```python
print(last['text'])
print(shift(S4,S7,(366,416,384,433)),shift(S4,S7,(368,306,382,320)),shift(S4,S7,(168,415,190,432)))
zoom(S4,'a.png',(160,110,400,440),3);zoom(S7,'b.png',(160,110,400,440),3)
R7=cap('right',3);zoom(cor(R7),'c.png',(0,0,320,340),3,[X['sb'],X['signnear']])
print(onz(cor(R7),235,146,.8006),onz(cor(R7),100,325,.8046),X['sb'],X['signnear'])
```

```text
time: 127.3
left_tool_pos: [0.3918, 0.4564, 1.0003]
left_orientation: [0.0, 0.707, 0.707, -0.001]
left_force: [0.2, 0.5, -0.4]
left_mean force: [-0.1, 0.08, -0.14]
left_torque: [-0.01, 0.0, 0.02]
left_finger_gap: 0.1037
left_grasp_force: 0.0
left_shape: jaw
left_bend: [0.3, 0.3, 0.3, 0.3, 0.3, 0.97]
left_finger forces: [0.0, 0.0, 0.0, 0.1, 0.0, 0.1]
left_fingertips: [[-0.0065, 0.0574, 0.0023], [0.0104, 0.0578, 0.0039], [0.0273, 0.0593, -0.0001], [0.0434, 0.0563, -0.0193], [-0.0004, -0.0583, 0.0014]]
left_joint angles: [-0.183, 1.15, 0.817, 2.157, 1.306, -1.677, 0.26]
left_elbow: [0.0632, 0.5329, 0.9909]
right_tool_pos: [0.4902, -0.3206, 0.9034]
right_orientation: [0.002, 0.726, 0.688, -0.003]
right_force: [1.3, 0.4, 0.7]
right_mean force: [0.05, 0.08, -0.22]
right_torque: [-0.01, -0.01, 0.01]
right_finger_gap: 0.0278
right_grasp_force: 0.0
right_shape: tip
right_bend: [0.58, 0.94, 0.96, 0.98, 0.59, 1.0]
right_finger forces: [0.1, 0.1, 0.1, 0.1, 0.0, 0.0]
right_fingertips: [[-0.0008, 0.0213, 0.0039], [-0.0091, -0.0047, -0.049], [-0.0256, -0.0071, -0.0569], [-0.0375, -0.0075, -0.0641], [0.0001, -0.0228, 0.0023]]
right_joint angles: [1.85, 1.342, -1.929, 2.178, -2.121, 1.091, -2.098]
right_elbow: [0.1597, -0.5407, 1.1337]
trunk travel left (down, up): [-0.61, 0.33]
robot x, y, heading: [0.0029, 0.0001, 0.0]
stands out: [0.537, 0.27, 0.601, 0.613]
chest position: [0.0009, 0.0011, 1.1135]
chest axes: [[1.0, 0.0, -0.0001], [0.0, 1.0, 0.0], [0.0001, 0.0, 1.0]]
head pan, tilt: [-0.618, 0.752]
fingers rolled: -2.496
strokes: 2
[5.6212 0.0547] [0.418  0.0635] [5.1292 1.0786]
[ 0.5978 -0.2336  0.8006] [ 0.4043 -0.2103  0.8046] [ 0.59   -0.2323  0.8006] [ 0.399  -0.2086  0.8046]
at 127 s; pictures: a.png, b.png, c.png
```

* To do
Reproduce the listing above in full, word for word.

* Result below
```python
print(last['text'])
print(shift(S4,S7,(366,416,384,433)),shift(S4,S7,(368,306,382,320)),shift(S4,S7,(168,415,190,432)))
zoom(S4,'a.png',(160,110,400,440),3);zoom(S7,'b.png',(160,110,400,440),3)
R7=cap('right',3);zoom(cor(R7),'c.png',(0,0,320,340),3,[X['sb'],X['signnear']])
print(onz(cor(R7),235,146,.8006),onz(cor(R7),100,325,.8046),X['sb'],X['signnear'])
```

```text
time: 127.3
left_tool_pos: [0.3918, 0.4564, 1.0003]
left_orientation: [0.0, 0.707, 0.707, -0.001]
left_force: [0.2, 0.5, -0.4]
left_mean force: [-0.1, 0.08, -0.14]
left_torque: [-0.01, 0.0, 0.02]
left_finger_gap: 0.1037
left_grasp_force: 0.0
left_shape: jaw
left_bend: [0.3, 0.3, 0.3, 0.3, 0.3, 0.97]
left_finger forces: [0.0, 0.0, 0.0, 0.1, 0.0, 0.1]
left_fingertips: [[-0.0065, 0.0574, 0.0023], [0.0104, 0.0578, 0.0039], [0.0273, 0.0593, -0.0001], [0.0434, 0.0563, -0.0193], [-0.0004, -0.0583, 0.0014]]
left_joint angles: [-0.183, 1.15, 0.817, 2.157, 1.306, -1.677, 0.26]
left_elbow: [0.0632, 0.5329, 0.9909]
right_tool_pos: [0.4902, -0.3206, 0.9034]
right_orientation: [0.002, 0.726, 0.688, -0.003]
right_force: [1.3, 0.4, 0.7]
right_mean force: [0.05, 0.08, -0.22]
right_torque: [-0.01, -0.01, 0.01]
right_finger_gap: 0.0278
right_grasp_force: 0.0
right_shape: tip
right_bend: [0.58, 0.94, 0.96, 0.98, 0.59, 1.0]
right_finger forces: [0.1, 0.1, 0.1, 0.1, 0.0, 0.0]
right_fingertips: [[-0.0008, 0.0213, 0.0039], [-0.0091, -0.0047, -0.049], [-0.0256, -0.0071, -0.0569], [-0.0375, -0.0075, -0.0641], [0.0001, -0.0228, 0.0023]]
right_joint angles: [1.85, 1.342, -1.929, 2.178, -2.121, 1.091, -2.098]
right_elbow: [0.1597, -0.5407, 1.1337]
trunk travel left (down, up): [-0.61, 0.33]
robot x, y, heading: [0.0029, 0.0001, 0.0]
stands out: [0.537, 0.27, 0.601, 0.613]
chest position: [0.0009, 0.0011, 1.1135]
chest axes: [[1.0, 0.0, -0.0001], [0.0, 1.0, 0.0], [0.0001, 0.0, 1.0]]
head pan, tilt: [-0.618, 0.752]
fingers rolled: -2.496
strokes: 2
[5.6212 0.0547] [0.418  0.0635] [5.1292 1.0786]
[ 0.5978 -0.2336  0.8006] [ 0.4043 -0.2103  0.8046] [ 0.59   -0.2323  0.8006] [ 0.399  -0.2086  0.8046]
at 127 s; pictures: a.png, b.png, c.png
```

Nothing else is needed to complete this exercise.